Я весь превратился в дыхание и оттого немного оглох. Во всяком случае, я не слышал, как из подъезда шумно выбежала обычно тихая Елена Геннадьевна, как она с Сергеем Палычем, одиноко слонявшимся по двору, и еще каким-то соседом поднимала стекшего к моим ногам Петю, как его внесли в подъезд. Зато когда я немного продышался, то понял, что произошло: я спасся, потому что мне очень хотелось жить, а основной удар машины пришелся на Петю, которого мне было не жалко, потому что это был не я. И теперь он наверняка погиб, ведь он такой хрупкий, а я жив и буду жить, и, наверное, буду жить долго. Ноги понесли меня домой, я шел, всё такой же оглохший, и наконец пришел. И прямо в прихожей, не закрыв входной двери, сам стек на пол, превратился в мутную лужу, грязную, бесцветную, отвратительную для всех.
23
Без завтрака
Лучше бы я не просыпался. За окном было еще темно, и надо было вставать, чтобы приготовить хоть какой-нибудь завтрак. Хотя нет, можно еще полежать, ведь сорок две минуты теперь сократились до двадцати пяти, спасибо парню из телевизора.
Хотелось пить.
Монпэр разговаривал по телефону. Он уже не тянул гласные, говорил нормальным человеческим голосом, но шепотом. И почему-то прямо у меня в комнате.
– Ты понимаешь, что это я виноват? Потому что я! Вот именно потому что не знал! Что значит: ничего страшного?! Да, никто не умер! Но это не главное!
Умер. Да. Я вдруг вспомнил всё, что произошло с нами вчера, и как мы бежали, и безумные фары машины, и как я выжил, и как Петя лежал на асфальте…

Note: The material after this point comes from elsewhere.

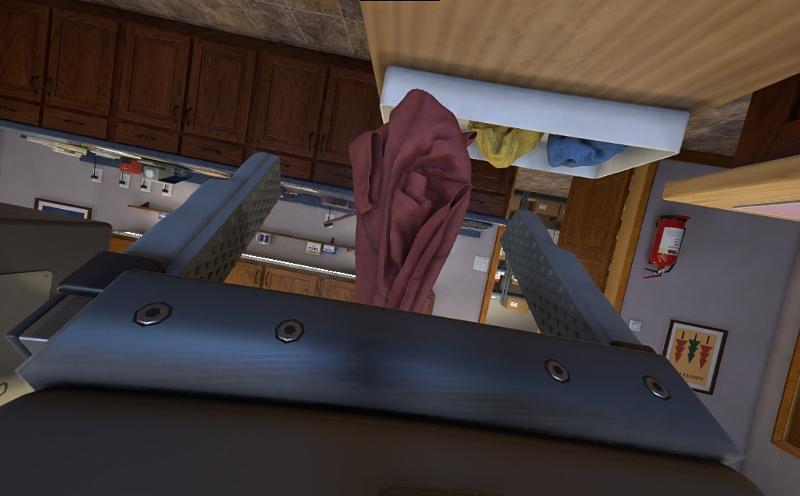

Теперь меня ненавидят все. От этой мысли я отшатнулся, как от удара, задергался, и монпэр тут же бросился ко мне:
– Проснулся? Наконец-то! Пить хочешь?
Я кивнул, не глядя на него. Он принес стакан воды, и я жадно выпил его до дна.
– Можно еще?
Монпэр побежал на кухню.
Я попытался встать – надо же идти завтрак готовить. И не смог. Отдирал голову от подушки, и голова взрывалась, болела, как еще не болела ни разу в жизни. Это было похоже на то, как если бы на открытую платформу поставили шкаф со стеклянной посудой и на большой скорости пустили бы по рельсам поезд – так всё во мне дребезжало на разные голоса. И кое-что уже разбилось, рассыпалось осколками.

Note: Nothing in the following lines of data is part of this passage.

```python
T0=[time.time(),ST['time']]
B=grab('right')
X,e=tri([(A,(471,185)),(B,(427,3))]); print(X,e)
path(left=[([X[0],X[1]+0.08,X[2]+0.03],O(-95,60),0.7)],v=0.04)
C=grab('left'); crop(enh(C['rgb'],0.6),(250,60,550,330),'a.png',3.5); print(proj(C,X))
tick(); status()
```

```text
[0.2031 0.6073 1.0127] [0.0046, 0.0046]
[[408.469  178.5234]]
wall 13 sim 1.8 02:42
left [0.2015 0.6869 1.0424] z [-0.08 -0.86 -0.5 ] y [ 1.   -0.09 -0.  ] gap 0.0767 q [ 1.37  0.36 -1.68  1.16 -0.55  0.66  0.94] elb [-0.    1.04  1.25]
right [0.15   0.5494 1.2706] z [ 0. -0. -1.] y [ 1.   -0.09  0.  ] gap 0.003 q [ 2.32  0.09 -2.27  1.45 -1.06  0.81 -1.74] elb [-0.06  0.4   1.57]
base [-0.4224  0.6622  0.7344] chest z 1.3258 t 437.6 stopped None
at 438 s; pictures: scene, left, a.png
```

– Лежи! Лежи! Не надо вставать!
От одного простого движения стало ужасно жарко. Почему? Я закрыл глаза. Спросить про Петю? Зачем, если и так всё ясно?
– Завтрак…
– Какой завтрак? – заволновался монпэр. – Ты хочешь поесть?
– Мне же надо готовить завтрак… Двадцать пять минут…
Но отец не оценил, а почему-то испугался и весь сморщился:
– Не надо никакого завтрака! Вечер уже!
Вечер? То есть я совсем немного проспал? Вот почему так болит голова!
– А завтра?
– И завтра не надо! Тебе надо лежать! Спать побольше!